Is this some kind of fallout from the distancing of the United States from France and possibly Germany in the European Union, signalling a differentiation of global perspectives within the Atlantic alliance? Is this a continuation of the bad blood created in Europe by the Bush administration when it attacked Iraq in the face of some of the most lucid and determined opposition from France inside the UN Security Council? Or is this a sharing of the burden between two NATO allies? (Note reference to NATOs supply route to Afghanistan.) What President Bush achieved with India with the nuclear deal was not universally acclaimed inside the US. Has it been decided to let France bear the burden of balancing the US-India strategic partnership with a Pak-French strategic partnership?
In Pakistan, many commentators would be inclined to read transatlantic rivalry into the development. This will go very well with the grooves of practice developed by Pakistans management of foreign policy during the Cold War: build military muscle by siding with one of the two global rivals and keep the relationship going by always appearing to reserve the option of switching the relationship through the doctrine of bilateralism. Needless to say, this Cold War opportunism was in tune with the doctrine of realism in the United States and its European partners. Would this be a correct either/or approach, based on the various theories of ditching and switching?
France, no doubt, is one of the many American partners who criticised the 2006 Indo-US nuclear deal, more or less on the lines that former President Jimmy Carter laid out: [The deal will send] uncertain signals to other countries, including North Korea and Iran, and may encourage technologically capable nations to choose the nuclear option. The only substantive commitment among nuclear-weapon states and others is the 1970 Non-Proliferation Treaty (NPT), accepted by the five original nuclear powers and 182 other nations.
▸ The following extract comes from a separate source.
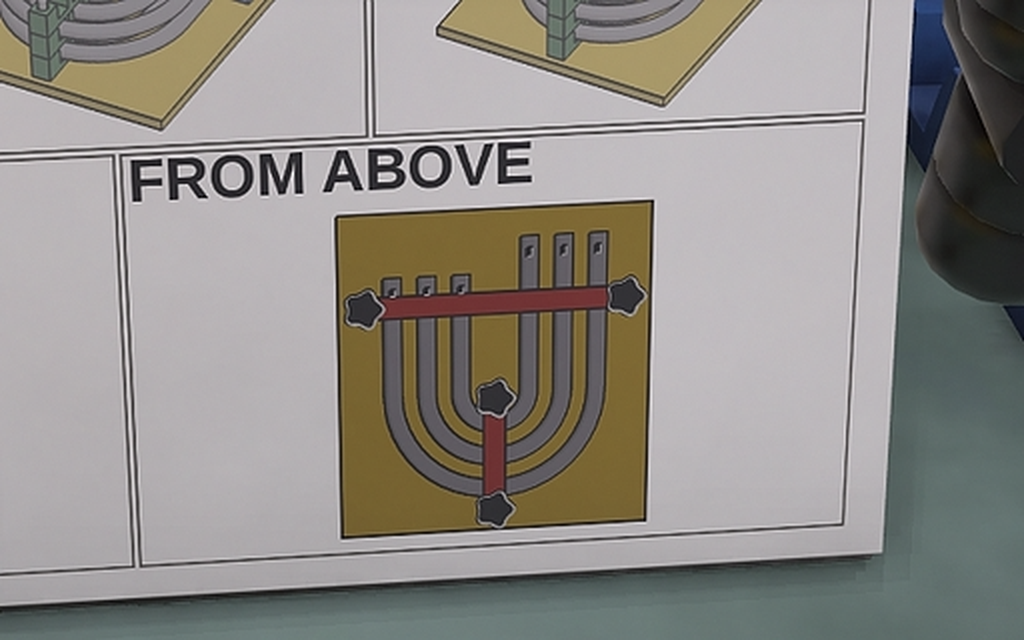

Its key objective is to prevent the spread of nuclear weapons and weapons technology...and to further the goal of achieving nuclear disarmament.
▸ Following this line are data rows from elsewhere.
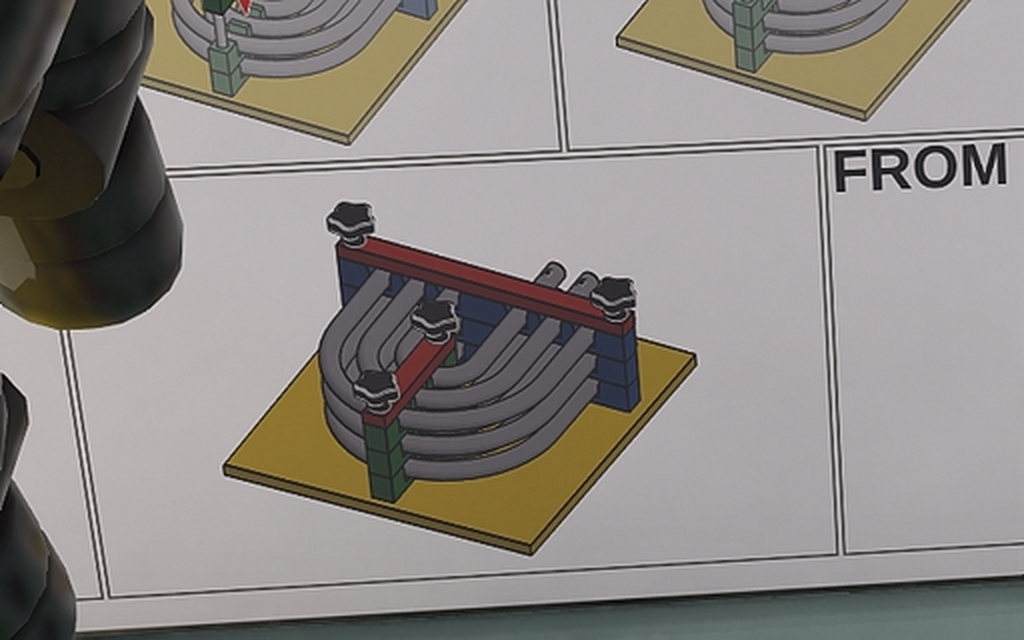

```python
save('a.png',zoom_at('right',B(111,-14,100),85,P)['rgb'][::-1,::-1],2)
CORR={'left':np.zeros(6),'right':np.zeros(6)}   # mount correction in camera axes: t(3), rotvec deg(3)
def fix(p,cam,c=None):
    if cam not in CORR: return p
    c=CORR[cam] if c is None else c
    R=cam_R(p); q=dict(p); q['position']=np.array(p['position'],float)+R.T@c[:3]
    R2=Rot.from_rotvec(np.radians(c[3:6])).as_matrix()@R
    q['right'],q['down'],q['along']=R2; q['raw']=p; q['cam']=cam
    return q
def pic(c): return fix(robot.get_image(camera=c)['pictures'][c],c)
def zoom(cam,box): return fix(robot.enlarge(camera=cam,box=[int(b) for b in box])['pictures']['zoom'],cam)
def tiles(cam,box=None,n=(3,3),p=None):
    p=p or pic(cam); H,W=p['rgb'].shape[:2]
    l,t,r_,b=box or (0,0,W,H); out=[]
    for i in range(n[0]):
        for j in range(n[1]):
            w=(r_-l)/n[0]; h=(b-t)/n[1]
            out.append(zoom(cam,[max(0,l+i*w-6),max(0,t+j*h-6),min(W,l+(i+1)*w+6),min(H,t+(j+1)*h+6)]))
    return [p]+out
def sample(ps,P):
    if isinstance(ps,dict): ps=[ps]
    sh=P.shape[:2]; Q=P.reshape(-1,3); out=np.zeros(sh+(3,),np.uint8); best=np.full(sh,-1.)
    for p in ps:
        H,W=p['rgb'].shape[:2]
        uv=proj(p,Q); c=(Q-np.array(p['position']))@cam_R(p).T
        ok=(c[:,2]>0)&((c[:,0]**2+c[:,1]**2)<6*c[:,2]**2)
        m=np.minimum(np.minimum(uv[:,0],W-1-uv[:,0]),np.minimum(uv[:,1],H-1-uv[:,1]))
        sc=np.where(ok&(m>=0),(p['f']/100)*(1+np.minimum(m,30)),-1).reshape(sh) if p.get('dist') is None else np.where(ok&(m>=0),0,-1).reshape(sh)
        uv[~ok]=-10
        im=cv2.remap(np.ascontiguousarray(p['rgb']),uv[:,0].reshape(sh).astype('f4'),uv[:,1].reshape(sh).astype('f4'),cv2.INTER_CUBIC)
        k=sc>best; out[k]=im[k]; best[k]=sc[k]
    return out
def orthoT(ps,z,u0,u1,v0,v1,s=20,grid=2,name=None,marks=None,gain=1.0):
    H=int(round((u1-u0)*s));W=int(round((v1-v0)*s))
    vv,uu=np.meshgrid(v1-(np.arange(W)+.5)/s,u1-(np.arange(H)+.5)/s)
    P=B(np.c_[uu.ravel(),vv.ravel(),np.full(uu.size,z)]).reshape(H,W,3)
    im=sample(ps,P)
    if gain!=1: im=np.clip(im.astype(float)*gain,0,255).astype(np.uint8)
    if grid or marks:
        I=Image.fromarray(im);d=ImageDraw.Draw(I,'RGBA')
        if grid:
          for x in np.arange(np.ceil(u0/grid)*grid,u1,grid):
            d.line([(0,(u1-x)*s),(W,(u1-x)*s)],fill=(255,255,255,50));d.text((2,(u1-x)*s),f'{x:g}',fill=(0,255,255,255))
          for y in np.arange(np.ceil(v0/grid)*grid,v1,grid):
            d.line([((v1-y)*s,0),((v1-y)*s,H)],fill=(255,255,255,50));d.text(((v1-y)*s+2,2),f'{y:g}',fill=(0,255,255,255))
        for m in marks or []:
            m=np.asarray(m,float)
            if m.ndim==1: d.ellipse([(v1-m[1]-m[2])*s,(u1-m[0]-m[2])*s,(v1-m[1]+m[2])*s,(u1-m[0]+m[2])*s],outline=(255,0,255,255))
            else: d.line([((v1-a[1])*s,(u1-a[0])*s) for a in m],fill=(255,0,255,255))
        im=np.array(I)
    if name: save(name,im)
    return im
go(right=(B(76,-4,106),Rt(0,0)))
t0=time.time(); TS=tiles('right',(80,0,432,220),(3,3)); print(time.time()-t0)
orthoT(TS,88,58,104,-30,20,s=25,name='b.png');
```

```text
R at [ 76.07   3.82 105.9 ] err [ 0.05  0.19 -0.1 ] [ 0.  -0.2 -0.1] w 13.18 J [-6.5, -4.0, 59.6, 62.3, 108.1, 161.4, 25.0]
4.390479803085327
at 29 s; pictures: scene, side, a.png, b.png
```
Pakistan will recall that in the 1970s, France had to bow out, under American pressure, of a contract to build a nuclear enrichment plant in Pakistan. But in 2009, things have changed. President Sarkozy has ridden to victory on the promise of reducing French antagonism towards America and to prune down Frances state-dominated socialist economy. At the same time, however, he wants to assert the difference between how the Europeans (especially France and Germany) think about the laissez-faire capitalism of the Washington consensus. On the other hand, on the question of Western values, there is no difference, and Frances relations with Pakistan will not therefore be on any either/or basis. Linking up with France will not mean causing the US to ditch Pakistan or to punish it, as often happened during the Cold War.
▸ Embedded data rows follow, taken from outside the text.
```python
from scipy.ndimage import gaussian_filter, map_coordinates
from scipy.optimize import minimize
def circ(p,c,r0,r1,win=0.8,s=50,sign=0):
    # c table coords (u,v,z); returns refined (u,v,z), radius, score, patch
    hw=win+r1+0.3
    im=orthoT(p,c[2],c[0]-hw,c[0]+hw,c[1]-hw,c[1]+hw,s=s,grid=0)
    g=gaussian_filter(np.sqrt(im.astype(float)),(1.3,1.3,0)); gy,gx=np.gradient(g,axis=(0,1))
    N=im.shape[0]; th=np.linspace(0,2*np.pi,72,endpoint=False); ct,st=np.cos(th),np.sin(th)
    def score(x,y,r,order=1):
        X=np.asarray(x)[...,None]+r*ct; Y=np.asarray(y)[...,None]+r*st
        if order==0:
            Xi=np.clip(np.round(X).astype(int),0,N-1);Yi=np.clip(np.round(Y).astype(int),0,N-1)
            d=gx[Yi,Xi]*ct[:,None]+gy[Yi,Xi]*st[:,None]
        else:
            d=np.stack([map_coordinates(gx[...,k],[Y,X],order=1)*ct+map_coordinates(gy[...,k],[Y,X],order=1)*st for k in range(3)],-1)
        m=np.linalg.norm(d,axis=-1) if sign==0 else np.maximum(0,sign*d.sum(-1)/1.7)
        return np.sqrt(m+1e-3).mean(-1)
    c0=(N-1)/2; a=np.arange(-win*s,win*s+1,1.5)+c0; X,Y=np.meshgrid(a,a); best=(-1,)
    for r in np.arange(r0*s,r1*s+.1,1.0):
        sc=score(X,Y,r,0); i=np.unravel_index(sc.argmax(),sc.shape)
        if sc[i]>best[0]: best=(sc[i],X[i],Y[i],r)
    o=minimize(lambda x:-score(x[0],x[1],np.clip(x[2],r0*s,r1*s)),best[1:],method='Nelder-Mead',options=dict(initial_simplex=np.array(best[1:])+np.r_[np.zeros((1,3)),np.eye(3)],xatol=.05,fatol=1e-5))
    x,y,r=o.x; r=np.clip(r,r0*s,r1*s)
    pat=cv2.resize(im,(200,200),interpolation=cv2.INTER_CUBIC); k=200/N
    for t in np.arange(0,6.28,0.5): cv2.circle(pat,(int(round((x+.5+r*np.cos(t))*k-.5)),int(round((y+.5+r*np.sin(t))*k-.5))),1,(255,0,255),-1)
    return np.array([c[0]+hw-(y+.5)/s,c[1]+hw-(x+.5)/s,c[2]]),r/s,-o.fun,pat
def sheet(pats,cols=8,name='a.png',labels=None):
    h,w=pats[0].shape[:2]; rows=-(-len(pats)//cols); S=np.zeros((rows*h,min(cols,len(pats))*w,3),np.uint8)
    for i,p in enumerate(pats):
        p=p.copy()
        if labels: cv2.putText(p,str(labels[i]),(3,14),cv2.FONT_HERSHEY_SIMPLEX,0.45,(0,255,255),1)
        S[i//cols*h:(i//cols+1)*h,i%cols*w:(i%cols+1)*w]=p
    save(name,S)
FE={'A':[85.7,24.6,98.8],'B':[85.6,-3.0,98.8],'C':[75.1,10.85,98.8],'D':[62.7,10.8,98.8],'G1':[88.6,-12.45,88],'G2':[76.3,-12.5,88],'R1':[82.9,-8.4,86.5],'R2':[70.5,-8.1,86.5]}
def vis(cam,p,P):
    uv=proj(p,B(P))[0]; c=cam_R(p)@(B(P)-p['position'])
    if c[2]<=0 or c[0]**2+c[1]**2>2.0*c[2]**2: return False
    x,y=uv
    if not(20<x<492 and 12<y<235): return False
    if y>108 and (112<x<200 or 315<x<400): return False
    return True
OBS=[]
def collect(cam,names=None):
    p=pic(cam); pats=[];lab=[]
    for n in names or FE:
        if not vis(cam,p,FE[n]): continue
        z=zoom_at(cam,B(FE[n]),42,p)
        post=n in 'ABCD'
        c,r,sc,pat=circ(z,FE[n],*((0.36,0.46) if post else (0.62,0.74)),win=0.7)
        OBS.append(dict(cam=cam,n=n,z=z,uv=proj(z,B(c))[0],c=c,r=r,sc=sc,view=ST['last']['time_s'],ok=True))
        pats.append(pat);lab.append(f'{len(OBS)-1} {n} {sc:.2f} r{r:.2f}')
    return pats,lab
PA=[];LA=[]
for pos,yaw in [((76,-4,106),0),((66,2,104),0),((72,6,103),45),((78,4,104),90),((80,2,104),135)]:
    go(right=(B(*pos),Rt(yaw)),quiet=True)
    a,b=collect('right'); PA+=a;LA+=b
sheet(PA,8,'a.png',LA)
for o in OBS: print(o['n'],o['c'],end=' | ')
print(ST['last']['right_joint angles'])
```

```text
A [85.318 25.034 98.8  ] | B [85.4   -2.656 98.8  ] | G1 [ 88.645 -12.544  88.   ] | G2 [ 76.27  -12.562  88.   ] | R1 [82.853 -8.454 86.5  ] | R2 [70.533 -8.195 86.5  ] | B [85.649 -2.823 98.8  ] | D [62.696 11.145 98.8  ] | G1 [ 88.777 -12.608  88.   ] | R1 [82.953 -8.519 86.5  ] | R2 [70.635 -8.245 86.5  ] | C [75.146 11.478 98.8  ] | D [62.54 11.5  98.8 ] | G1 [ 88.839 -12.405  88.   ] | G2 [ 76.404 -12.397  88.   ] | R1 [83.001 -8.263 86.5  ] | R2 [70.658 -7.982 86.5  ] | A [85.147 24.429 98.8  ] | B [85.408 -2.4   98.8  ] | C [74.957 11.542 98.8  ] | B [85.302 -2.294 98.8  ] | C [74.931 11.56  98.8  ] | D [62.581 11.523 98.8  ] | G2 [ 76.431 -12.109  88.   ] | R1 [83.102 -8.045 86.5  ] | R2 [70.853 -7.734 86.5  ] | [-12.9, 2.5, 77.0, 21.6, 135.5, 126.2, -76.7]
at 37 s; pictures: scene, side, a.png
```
The US Secretary of State, Ms Hilary Clinton, after clinching $110 million for Pakistani refugees this week, has repeated her charge against earlier American administrations that it ditched Pakistan after using it in Afghanistan against the Soviet Union. A big Kerry-Lugar package of economic assistance is in the pipeline in the US, apart from the US-mediated $5 billion from the Friends of Pakistan group of countries. As for France, its ambassador has voiced the strongest objection in Islamabad to Nizam-e Adl in Swat while President Sarkozy has pledged more French troops for the NATO forces in Afghanistan.
It is too early to say what next steps will be taken. Pakistan is a non-NATO ally of the US. Some may think that this will bring Pakistan close to the status of the European states and Turkey who count as allies. Others may think India has moved closer to the US by becoming its strategic partner. Will there be a Pak-French nuclear treaty and will it separate Pakistans military and civilian nuclear assets? Will the nuclear suppliers club exempt Pakistan the way it did India? All these are questions waiting to be answered.